En même temps, le makhzen, dans une tentative de renverser la situation en sa faveur et se vêtir de la peau de victime, a actionné sa machine judiciaire en un temps record pour condamner les victimes de la répression.

Dans les faits, 68 migrants ont été  arrêtés à la suite du drame de Nador survenu le 24 juin 2022. Trente-deux  sont poursuivis au pénal à la cour d’appel, le procès est reporté au 13 juillet prochain. Trente-six autres sont poursuivis pour des délits en première instance, le procès est reporté au 4 juillet prochain.

Tous les mis en cause sont placés en détention préventive. Dans les détails, le premier groupe est poursuivi pour des charges lourdes : «Désobéissance», «violences contre les forces de sécurité», «incendie de la forêt», «séquestration d’un agent public», «violences armées», «participation à une bande organisée dont le but est l’immigration irrégulière»

Autant dire que la sentence sera des plus sévères. Leur avocat Khalid Ameza a précisé que «la majorité des accusés sont originaires du Darfour, dans l’ouest du Soudan, en proie à une grave crise alimentaire et où de récentes violences ont fait plus de 125 morts et provoqué le déplacement de 50 000 personnes. D’autres sont Tchadiens et Maliens, l’un d’eux est Yéménite».
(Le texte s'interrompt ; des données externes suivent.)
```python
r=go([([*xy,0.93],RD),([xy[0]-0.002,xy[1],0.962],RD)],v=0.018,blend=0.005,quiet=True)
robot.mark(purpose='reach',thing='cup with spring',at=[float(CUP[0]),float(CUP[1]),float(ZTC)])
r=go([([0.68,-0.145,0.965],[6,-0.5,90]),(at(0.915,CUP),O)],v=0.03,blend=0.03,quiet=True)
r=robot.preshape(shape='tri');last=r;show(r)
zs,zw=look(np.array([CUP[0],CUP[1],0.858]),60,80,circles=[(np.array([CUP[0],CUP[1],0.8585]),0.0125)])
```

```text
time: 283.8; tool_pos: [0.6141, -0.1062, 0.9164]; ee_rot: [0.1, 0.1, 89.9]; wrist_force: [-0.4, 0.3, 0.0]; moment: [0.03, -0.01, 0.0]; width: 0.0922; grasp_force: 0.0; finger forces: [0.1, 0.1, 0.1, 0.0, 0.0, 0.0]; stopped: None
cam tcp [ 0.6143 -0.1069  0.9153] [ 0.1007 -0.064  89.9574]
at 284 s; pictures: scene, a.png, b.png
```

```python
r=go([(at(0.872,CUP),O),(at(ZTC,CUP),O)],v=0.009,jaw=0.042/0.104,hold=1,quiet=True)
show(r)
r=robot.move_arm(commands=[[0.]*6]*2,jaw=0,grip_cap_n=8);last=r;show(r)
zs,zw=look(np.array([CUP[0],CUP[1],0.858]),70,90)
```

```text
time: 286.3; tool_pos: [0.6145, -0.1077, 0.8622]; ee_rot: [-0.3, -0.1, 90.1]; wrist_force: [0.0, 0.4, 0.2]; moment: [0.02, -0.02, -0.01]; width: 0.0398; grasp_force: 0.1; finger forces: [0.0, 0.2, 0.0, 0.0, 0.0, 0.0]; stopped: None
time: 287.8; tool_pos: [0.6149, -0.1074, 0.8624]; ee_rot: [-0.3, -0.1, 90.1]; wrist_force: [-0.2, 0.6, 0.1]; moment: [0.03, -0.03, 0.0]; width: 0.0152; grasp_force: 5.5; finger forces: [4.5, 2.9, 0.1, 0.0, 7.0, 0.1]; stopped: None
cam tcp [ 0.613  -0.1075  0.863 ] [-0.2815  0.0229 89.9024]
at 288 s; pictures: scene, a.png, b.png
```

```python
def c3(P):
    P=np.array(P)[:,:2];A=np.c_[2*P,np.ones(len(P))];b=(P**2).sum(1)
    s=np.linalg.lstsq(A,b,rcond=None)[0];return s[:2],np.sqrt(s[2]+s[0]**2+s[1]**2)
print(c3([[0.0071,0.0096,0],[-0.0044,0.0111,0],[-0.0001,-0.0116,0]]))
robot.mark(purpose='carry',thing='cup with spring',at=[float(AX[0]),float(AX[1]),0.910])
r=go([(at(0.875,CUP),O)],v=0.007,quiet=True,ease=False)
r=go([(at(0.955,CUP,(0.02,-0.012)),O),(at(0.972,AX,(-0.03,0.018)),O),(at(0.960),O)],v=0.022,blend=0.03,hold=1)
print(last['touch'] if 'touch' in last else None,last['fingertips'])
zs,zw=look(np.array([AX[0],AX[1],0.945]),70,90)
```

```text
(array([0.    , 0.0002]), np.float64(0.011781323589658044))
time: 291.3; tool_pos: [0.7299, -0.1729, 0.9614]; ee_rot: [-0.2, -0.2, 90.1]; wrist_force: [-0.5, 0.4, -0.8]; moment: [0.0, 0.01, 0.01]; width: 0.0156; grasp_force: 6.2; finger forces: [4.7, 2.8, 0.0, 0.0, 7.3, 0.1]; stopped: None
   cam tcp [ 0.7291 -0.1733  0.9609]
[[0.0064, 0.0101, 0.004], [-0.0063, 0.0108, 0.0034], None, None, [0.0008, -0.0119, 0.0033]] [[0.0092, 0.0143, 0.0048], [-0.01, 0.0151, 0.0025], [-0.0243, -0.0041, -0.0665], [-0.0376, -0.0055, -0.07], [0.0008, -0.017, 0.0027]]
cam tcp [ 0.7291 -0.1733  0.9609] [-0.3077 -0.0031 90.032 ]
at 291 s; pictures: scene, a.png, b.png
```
Réagissant à cette tragédie, le chef de la Commission de l’Union africaine, le Tchadien Moussa Faki Mahamat, a dénoncé «le traitement violent et dégradant de migrants africains» vendredi lors d’une tentative d’entrée massive dans l’enclave espagnole de Melilla, réclamant une enquête sur ce drame qui sera examiné demain par le Conseil de sécurité de l’ONU.

«J’exprime ma profonde émotion et mon inquiétude face au traitement violent et dégradant de migrants africains cherchant à traverser une frontière internationale entre le Maroc et l’Espagne (…) J’appelle à une enquête immédiate sur cette affaire et rappelle à tous les pays leurs obligations, aux termes de la loi internationale, à traiter tous les migrants avec dignité et à faire porter leur priorité sur leur sécurité et leurs droits humains, tout en réfrénant tout usage excessif de la force», a indiqué le chef de la Commission de l’UA.

Pour sa part, dans un point de presse quotidien sur le drame survenu vendredi, le porte-parole des Nations unies, Stéphane Dujarric, a déclaré que «l’ONU déplore cet événement tragique et la perte de vies».

Les 49 associations, scandalisées par ce drame et la suite qui lui est donnée par les autorités marocaines, campent sur leur position, en imputant ces décès dramatiques à l’accord entre le Maroc et l’Espagne sur l’immigration «La mort de ces jeunes Africains (...) dévoile le caractère meurtrier de la coopération en matière de sécurité sur les migrations entre le Maroc et l’Espagne», accusent-elles.